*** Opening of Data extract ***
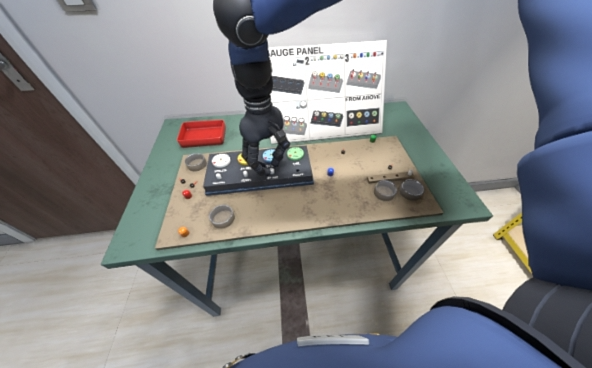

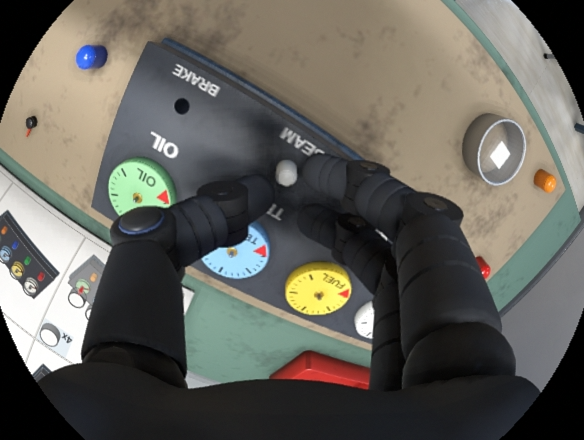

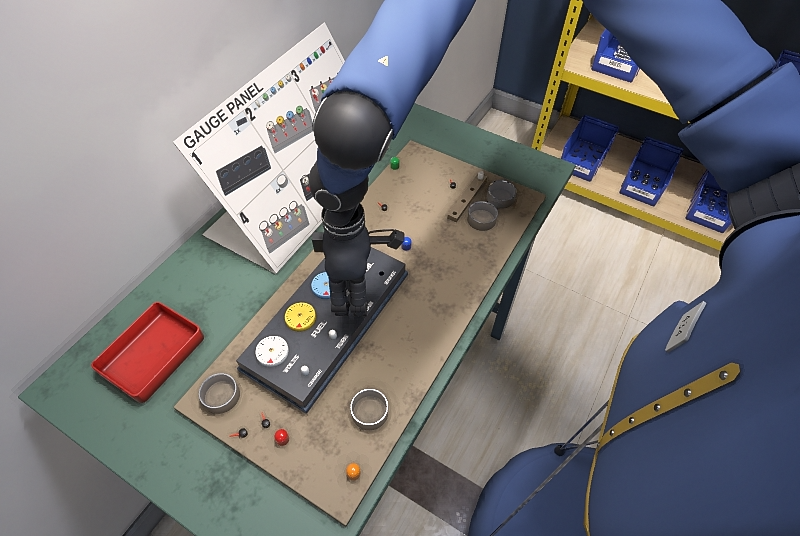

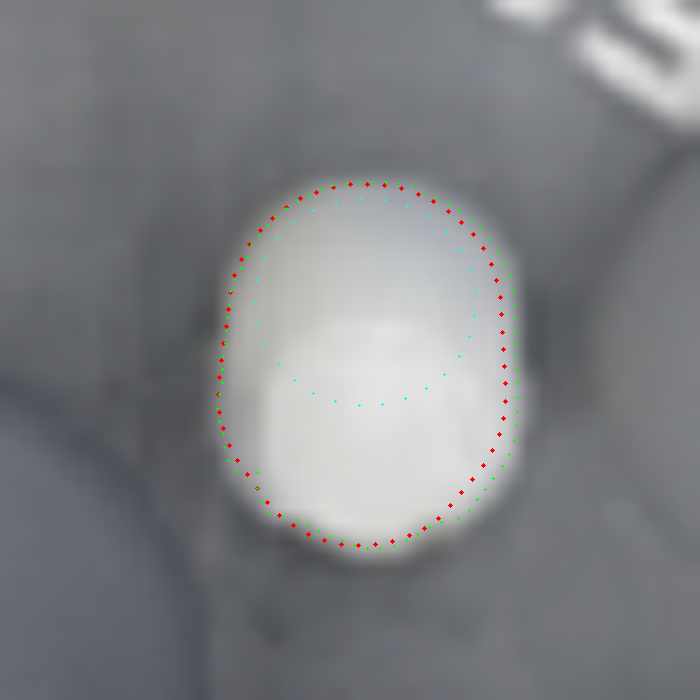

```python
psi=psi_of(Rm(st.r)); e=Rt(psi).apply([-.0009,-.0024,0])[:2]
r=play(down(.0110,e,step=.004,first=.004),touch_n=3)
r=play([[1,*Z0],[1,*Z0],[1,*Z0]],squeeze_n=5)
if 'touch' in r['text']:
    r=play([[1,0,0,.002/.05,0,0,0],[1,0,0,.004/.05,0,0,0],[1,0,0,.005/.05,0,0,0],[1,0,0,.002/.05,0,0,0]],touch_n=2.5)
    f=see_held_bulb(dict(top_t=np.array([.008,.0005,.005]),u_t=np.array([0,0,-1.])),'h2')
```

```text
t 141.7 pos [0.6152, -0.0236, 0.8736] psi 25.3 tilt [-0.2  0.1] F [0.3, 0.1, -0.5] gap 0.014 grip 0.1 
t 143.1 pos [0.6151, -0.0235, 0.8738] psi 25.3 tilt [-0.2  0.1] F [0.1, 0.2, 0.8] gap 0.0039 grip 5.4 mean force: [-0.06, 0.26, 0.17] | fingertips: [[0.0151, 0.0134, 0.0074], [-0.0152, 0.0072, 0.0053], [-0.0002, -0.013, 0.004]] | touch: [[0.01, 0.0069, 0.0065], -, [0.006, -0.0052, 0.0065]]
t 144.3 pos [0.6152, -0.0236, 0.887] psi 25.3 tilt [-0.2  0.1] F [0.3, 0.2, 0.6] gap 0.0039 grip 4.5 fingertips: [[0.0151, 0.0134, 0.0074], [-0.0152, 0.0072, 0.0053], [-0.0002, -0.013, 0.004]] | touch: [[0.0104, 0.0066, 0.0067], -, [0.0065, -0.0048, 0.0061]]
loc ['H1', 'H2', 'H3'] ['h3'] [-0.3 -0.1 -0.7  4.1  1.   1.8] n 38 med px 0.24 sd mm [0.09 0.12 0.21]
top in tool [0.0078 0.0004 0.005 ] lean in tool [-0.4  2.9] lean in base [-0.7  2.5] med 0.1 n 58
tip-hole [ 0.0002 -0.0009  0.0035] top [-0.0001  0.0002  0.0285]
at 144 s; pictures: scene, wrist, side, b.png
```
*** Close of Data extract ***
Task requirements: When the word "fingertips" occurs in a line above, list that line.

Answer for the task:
t 143.1 pos [0.6151, -0.0235, 0.8738] psi 25.3 tilt [-0.2  0.1] F [0.1, 0.2, 0.8] gap 0.0039 grip 5.4 mean force: [-0.06, 0.26, 0.17] | fingertips: [[0.0151, 0.0134, 0.0074], [-0.0152, 0.0072, 0.0053], [-0.0002, -0.013, 0.004]] | touch: [[0.01, 0.0069, 0.0065], -, [0.006, -0.0052, 0.0065]]
t 144.3 pos [0.6152, -0.0236, 0.887] psi 25.3 tilt [-0.2  0.1] F [0.3, 0.2, 0.6] gap 0.0039 grip 4.5 fingertips: [[0.0151, 0.0134, 0.0074], [-0.0152, 0.0072, 0.0053], [-0.0002, -0.013, 0.004]] | touch: [[0.0104, 0.0066, 0.0067], -, [0.0065, -0.0048, 0.0061]]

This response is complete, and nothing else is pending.